Still, what 18-year-old is going to have the strength of character and fortitude of intellect to retaliate against the heavy institutional weight of The Nonsense? It was hard enough then, and now it must be almost impossible. This is one of the reasons that people like Connie Shaw and the new Cambridge Society For Women are so impressive.

I could feel that what we were being taught was rubbish, but I hadn’t been given the tools to refute it. My school education had been haphazard; some parts fantastic, others useless. It was all so random, leaving me - and others - wide open to indoctrination.

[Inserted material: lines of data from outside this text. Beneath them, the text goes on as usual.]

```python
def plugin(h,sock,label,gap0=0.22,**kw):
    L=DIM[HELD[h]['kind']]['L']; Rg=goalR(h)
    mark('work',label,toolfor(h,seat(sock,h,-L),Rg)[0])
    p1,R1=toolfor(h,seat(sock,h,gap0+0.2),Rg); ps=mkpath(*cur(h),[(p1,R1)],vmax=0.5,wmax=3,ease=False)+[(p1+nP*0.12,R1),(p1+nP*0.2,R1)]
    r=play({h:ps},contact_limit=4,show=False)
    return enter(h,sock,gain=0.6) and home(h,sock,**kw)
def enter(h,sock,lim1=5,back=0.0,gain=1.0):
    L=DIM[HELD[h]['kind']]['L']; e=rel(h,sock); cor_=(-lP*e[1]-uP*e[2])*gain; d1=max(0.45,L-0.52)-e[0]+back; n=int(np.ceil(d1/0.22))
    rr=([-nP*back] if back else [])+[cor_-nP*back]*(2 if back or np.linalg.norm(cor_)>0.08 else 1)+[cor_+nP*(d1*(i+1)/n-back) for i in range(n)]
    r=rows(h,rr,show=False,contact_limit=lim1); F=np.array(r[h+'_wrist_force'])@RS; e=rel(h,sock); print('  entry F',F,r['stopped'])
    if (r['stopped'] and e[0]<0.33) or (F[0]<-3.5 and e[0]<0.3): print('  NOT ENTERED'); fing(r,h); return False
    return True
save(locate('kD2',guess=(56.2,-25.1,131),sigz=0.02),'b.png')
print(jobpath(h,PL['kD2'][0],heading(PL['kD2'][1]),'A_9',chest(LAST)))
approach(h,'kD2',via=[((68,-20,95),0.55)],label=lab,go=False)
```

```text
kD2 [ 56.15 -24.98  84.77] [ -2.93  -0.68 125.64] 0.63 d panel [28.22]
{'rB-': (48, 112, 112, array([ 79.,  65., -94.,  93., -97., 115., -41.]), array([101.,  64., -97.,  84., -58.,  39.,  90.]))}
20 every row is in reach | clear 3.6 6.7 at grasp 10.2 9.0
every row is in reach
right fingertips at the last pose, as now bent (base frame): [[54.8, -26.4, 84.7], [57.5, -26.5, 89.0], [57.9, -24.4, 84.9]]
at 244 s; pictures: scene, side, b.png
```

This came in the form of deconstruction, post-modernism, cultural relativism, etc. It became second nature to pass everything I saw through the deconstructionist membrane. I couldn’t skim through ‘Mr Messy’ without thinking ‘ah, a wicked attempt by capitalism - by reifying structures of presentation - to enforce hygiene standards on the oppressed, thereby denying conscientisation and true praxis!’

Even today, what feels like a geological epoch later, I can sometimes feel that impulse at work and have to fight it - an academic rattle in the brain to go with all the others.

I got my sneak preview of this double Dutch and its effects beginning in 1989, the distant age when Madchester and Italo-House were in the charts, Margaret Thatcher was in Downing Street, and Sylvester McCoy was in the Tardis.

And the effects it had are a significant pointer for our modern times I think. A maggot in the apple. I saw it turn a sweet bunch of mainly upper working/lower middle class kids, myself included, into jumpy neurotic wrecks with heads fogged up by grievance glue and junk jargon.

Jargon is a smart tactic for the purveyors of crappy ideas, because some abstract concepts genuinely require new or unfamiliar terms to be expressed. What The Nonsense did, cleverly, was to slip in through this crack.